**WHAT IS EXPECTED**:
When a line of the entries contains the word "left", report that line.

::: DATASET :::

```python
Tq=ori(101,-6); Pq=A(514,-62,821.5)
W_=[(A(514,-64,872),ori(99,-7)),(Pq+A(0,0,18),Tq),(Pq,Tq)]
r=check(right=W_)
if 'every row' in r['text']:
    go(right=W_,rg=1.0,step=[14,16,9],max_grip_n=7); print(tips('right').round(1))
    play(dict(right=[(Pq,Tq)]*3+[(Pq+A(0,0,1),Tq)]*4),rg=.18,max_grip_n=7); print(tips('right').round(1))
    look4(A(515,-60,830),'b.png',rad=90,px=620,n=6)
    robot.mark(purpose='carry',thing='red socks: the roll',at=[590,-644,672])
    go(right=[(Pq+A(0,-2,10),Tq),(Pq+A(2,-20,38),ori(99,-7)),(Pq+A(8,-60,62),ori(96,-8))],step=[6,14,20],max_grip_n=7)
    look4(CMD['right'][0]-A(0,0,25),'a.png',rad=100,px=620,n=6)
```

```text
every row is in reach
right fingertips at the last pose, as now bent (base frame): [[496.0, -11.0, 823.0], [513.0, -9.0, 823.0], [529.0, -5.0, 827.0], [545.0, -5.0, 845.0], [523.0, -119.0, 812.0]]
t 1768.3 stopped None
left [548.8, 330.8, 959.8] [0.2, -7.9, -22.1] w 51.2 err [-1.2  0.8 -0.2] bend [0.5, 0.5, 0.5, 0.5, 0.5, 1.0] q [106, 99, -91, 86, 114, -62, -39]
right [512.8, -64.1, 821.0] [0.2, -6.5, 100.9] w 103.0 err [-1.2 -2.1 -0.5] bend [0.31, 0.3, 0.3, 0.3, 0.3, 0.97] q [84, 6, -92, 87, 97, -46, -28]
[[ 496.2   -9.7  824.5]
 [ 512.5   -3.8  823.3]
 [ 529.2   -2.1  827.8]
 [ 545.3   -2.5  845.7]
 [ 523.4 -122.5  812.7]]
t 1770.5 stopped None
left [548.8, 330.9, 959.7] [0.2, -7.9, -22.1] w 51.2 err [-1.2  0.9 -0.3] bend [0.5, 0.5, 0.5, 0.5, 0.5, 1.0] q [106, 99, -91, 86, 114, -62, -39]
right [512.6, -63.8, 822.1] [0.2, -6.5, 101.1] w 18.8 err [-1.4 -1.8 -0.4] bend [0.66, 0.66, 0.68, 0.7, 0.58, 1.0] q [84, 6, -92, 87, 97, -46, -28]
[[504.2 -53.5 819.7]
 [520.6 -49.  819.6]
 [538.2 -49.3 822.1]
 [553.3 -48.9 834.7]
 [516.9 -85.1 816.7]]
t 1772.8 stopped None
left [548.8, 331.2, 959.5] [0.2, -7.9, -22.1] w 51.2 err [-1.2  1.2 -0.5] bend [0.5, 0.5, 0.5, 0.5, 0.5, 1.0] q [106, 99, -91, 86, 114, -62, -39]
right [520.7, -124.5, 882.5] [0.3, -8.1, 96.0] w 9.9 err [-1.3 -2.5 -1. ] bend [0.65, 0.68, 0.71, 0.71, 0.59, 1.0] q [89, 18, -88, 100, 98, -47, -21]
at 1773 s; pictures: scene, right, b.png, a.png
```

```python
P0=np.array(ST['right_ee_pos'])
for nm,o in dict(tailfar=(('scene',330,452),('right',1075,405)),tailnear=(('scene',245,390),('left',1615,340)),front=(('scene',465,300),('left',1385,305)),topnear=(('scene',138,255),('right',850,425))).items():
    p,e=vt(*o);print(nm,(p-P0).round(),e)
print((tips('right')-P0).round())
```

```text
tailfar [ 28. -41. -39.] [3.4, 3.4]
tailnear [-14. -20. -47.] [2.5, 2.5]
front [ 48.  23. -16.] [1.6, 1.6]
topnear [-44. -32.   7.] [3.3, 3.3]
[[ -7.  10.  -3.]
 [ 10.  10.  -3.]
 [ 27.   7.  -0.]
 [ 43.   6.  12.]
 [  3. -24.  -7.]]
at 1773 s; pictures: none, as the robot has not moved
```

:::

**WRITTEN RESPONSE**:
left [548.8, 330.8, 959.8] [0.2, -7.9, -22.1] w 51.2 err [-1.2  0.8 -0.2] bend [0.5, 0.5, 0.5, 0.5, 0.5, 1.0] q [106, 99, -91, 86, 114, -62, -39]
left [548.8, 330.9, 959.7] [0.2, -7.9, -22.1] w 51.2 err [-1.2  0.9 -0.3] bend [0.5, 0.5, 0.5, 0.5, 0.5, 1.0] q [106, 99, -91, 86, 114, -62, -39]
left [548.8, 331.2, 959.5] [0.2, -7.9, -22.1] w 51.2 err [-1.2  1.2 -0.5] bend [0.5, 0.5, 0.5, 0.5, 0.5, 1.0] q [106, 99, -91, 86, 114, -62, -39]
for nm,o in dict(tailfar=(('scene',330,452),('right',1075,405)),tailnear=(('scene',245,390),('left',1615,340)),front=(('scene',465,300),('left',1385,305)),topnear=(('scene',138,255),('right',850,425))).items():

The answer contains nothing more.